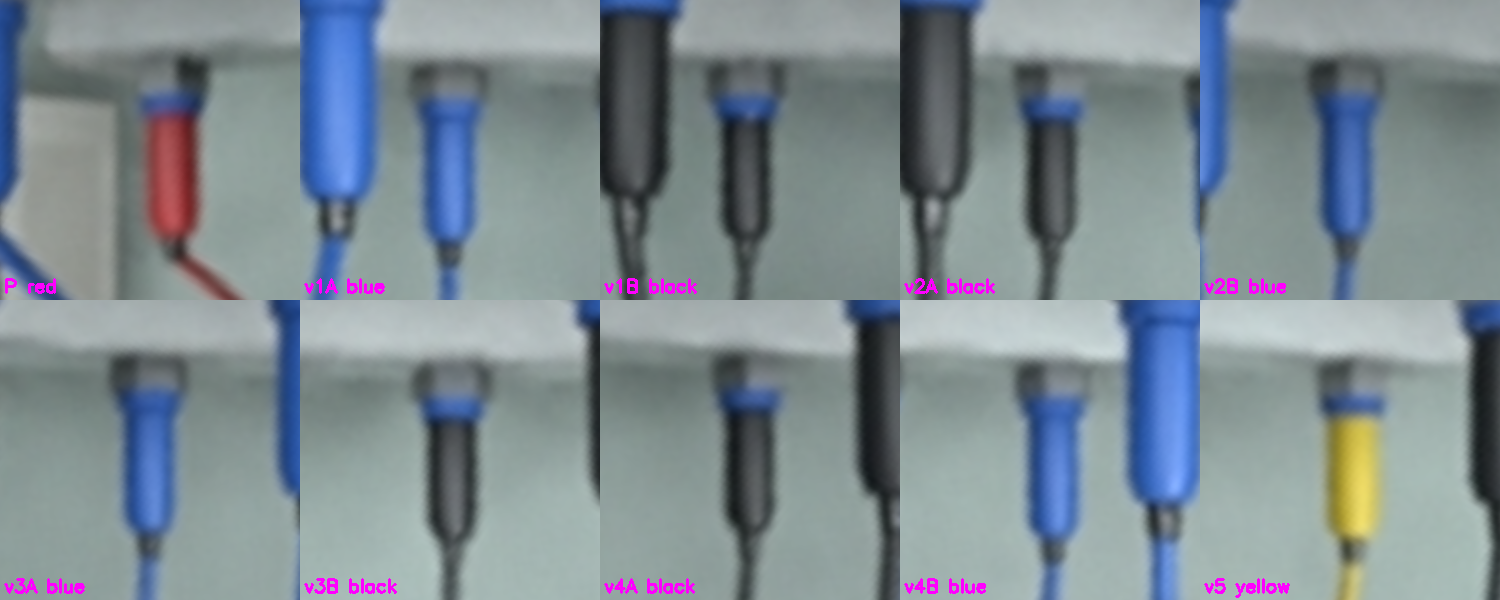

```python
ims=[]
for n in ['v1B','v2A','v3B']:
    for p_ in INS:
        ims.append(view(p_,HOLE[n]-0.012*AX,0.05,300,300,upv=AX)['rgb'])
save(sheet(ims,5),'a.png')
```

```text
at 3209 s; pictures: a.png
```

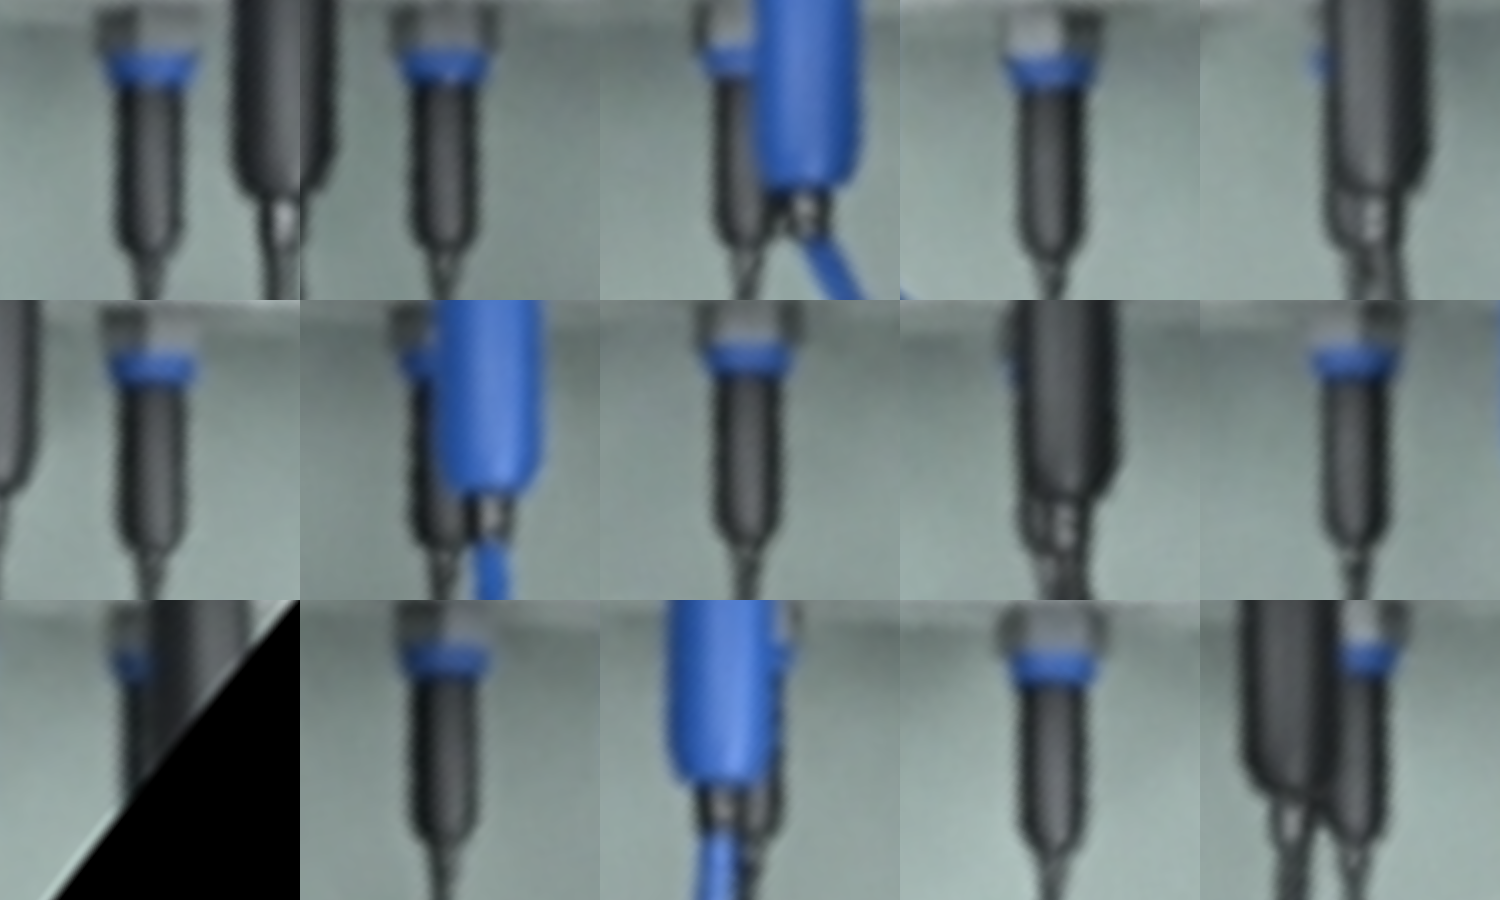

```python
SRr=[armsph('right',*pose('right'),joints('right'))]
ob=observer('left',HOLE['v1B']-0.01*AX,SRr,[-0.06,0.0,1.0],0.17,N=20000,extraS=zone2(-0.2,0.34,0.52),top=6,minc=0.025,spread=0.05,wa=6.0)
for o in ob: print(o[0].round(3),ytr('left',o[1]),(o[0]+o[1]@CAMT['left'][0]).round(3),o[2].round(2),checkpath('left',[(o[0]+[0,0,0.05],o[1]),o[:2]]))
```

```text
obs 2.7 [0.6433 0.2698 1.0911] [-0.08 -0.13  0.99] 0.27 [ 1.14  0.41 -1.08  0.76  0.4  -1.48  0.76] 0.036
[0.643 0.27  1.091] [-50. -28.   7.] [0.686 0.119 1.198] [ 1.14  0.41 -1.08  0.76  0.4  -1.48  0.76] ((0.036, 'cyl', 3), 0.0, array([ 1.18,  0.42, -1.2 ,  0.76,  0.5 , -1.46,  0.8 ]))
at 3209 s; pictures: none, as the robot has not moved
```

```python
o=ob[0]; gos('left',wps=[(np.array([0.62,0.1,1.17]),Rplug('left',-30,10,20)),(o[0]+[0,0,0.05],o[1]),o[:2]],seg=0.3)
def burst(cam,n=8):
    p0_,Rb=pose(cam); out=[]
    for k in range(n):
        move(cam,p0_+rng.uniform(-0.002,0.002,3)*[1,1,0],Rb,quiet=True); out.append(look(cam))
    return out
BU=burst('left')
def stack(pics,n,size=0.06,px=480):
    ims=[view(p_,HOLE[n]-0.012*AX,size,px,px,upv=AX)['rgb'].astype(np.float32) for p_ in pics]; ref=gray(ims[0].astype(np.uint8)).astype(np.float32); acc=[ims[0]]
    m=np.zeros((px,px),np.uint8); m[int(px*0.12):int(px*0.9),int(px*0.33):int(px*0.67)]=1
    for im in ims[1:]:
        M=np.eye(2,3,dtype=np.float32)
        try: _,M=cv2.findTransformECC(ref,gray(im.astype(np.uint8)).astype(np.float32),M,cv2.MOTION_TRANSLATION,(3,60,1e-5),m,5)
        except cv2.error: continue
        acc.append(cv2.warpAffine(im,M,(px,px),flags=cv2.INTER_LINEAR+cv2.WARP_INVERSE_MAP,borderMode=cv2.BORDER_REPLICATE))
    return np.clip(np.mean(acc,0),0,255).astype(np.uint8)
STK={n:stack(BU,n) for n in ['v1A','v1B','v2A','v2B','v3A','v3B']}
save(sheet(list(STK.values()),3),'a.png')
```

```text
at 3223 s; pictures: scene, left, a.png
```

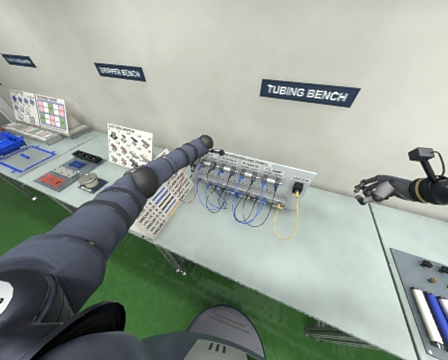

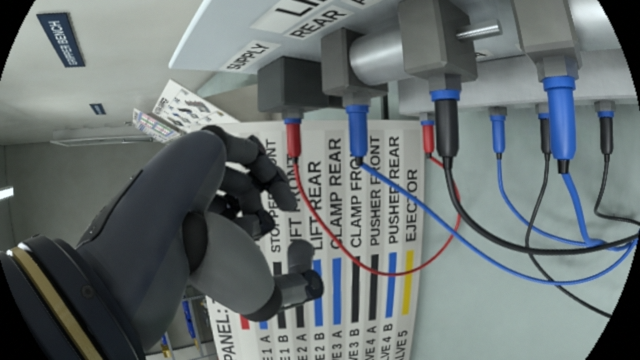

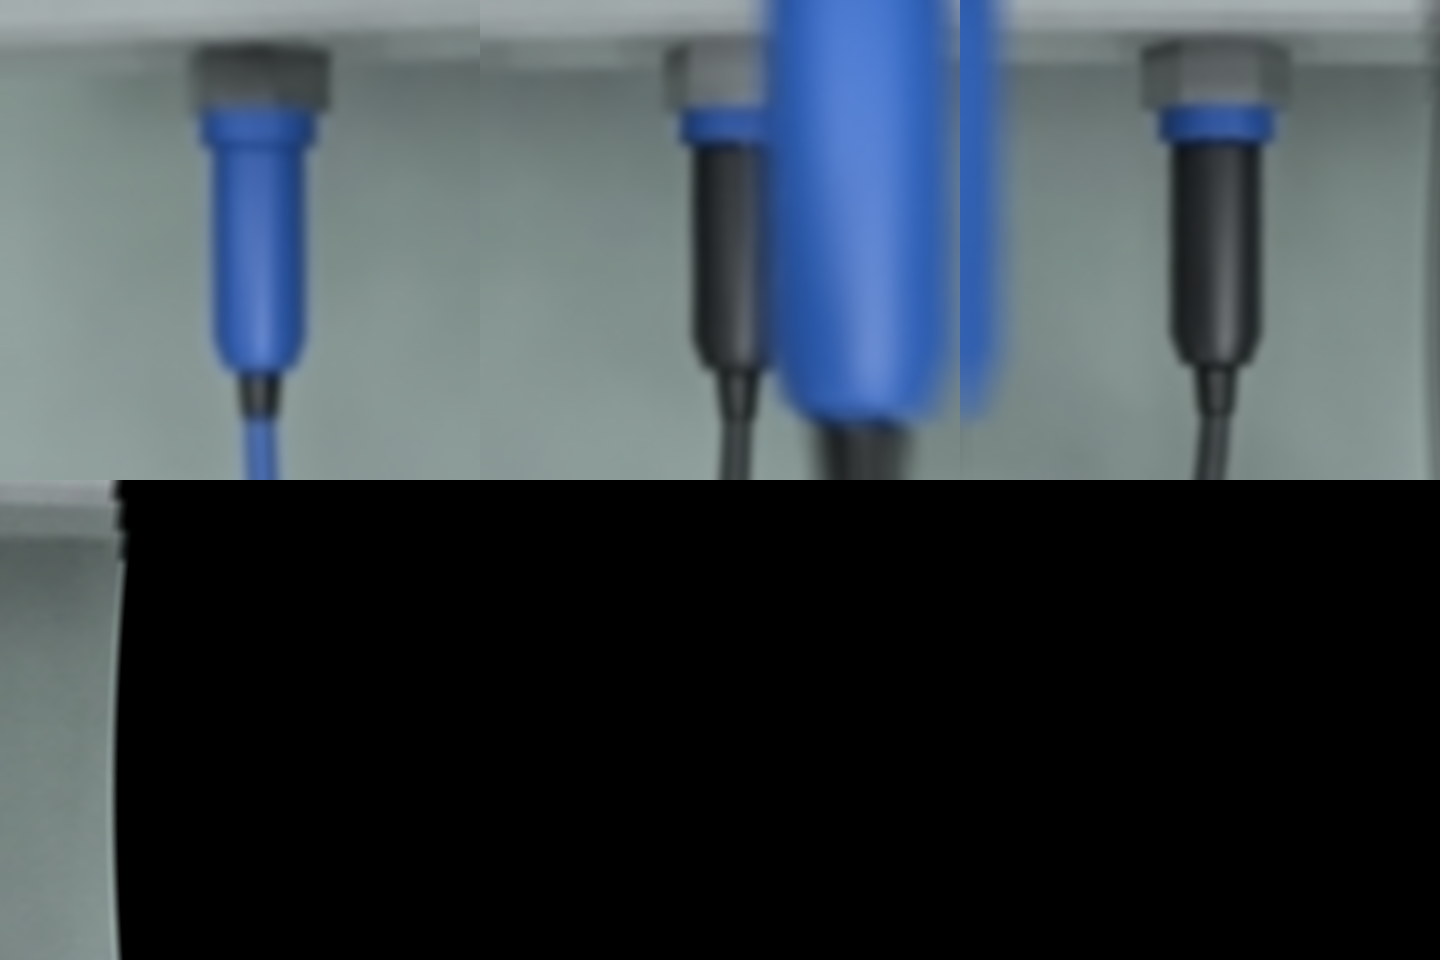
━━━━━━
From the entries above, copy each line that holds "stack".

def stack(pics,n,size=0.06,px=480):
STK={n:stack(BU,n) for n in ['v1A','v1B','v2A','v2B','v3A','v3B']}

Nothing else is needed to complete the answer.